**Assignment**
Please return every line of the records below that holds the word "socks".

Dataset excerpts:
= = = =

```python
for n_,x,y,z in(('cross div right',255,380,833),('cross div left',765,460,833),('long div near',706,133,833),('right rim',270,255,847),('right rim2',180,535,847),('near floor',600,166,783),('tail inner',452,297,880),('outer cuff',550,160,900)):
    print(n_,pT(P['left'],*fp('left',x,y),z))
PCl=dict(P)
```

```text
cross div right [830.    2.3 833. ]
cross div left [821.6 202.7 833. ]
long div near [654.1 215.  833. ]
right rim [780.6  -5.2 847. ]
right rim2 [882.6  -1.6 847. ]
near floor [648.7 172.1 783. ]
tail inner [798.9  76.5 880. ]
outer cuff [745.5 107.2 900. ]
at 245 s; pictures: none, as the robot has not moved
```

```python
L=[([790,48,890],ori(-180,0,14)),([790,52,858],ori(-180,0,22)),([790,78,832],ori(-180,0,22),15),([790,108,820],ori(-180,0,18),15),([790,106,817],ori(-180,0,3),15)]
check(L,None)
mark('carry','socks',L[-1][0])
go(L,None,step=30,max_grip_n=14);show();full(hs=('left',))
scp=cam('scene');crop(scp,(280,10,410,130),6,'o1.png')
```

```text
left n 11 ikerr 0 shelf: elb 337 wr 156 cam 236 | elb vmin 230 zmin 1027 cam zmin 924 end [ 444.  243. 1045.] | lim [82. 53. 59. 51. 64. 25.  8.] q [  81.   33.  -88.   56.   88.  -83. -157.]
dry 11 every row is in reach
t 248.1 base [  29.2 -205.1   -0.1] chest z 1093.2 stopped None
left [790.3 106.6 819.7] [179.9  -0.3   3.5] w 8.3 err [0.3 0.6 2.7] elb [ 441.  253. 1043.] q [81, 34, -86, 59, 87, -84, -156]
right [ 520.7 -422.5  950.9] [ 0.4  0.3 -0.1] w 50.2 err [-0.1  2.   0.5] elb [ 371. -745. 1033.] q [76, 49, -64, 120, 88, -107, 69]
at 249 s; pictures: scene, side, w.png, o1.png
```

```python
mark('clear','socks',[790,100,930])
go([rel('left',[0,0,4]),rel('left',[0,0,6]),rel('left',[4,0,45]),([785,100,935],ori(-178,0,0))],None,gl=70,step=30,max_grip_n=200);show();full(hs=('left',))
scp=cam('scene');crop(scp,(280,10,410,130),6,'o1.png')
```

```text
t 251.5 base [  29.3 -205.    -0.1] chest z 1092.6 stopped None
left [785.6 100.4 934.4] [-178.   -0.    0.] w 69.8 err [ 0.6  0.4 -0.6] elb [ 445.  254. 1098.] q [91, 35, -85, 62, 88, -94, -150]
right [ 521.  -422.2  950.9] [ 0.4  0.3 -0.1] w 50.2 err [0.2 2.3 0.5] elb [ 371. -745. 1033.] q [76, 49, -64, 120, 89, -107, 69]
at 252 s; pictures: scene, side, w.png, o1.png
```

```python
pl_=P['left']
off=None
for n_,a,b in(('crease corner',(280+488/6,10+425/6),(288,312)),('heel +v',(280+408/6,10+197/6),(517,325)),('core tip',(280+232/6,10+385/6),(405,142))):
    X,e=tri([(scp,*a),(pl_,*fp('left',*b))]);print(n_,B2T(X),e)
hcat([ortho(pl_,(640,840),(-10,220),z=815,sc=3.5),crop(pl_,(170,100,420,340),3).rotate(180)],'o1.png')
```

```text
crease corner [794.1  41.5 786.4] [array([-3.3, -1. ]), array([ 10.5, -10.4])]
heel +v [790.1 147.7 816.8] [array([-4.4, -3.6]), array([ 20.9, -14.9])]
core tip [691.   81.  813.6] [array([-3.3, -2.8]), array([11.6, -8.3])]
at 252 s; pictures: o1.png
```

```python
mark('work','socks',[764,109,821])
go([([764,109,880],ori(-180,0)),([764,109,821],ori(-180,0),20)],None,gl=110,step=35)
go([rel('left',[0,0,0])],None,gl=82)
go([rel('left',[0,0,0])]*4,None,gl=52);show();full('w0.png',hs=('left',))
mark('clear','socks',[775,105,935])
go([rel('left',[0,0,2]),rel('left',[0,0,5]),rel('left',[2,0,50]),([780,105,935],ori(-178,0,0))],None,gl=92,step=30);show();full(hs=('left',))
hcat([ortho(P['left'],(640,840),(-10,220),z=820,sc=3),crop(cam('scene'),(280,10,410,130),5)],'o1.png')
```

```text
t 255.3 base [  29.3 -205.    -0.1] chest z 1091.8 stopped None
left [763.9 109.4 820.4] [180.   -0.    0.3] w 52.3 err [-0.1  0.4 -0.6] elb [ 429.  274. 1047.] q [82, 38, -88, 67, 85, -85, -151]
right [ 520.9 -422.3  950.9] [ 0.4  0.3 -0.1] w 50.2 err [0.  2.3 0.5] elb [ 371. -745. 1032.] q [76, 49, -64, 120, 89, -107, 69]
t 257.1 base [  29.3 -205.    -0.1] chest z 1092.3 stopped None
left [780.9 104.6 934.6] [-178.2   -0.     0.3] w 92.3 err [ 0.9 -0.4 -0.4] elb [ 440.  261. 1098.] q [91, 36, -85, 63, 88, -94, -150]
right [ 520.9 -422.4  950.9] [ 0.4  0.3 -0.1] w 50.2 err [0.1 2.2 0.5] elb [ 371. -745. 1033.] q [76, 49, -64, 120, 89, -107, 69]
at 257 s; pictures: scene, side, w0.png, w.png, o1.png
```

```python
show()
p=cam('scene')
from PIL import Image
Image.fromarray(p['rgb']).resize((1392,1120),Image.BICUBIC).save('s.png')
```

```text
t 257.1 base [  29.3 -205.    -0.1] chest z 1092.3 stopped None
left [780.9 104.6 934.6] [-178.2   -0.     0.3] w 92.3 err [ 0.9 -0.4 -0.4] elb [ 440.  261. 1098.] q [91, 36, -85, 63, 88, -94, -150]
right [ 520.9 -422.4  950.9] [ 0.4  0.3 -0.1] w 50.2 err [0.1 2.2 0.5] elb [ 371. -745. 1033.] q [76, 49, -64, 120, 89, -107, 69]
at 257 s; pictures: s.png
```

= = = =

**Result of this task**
mark('carry','socks',L[-1][0])
mark('clear','socks',[790,100,930])
mark('work','socks',[764,109,821])
mark('clear','socks',[775,105,935])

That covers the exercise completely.